Now I just have to put myself out there and get better at interacting with people! ;D
Definitely my Fiance who is like Kristoff to my Anna from Frozen and we finish each other's sandwiches. :)
Before he came into my life it was my Mom.
No one really, but if I had to pick someone it'd be my aunt. She's really the only person in my life that has supported me, and I'll never be able to repay her for it.
My mom; my friends and the rest of my family pretty much all dropped me when I came out, and I could never bring myself to inflicting myself on someone in a relationship, so no spouse or kids.
I am so sorry to hear this, just know you are worthy of love. You just have to look for it, and believe it or not you will eventually find it I am sure!

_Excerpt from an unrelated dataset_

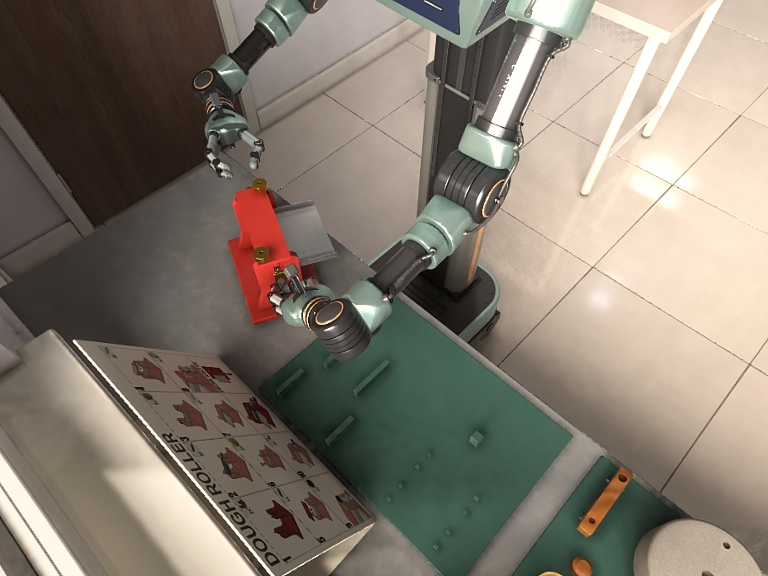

At this point in time I am most connected to my common law spouse. Not that it has always been that way, mostly because she is the only I have left, family is all gone now. Even back when I did have family, it would have been my SO since nobody knew of my transgenderism. I think my mother would have been Okay with it though.
Liina
My soul mate of over 35 years, I am deeply connected to her in so many ways.....
My spouse
My younger (35 years old) girlfriend, she is to me like the daughter I never had.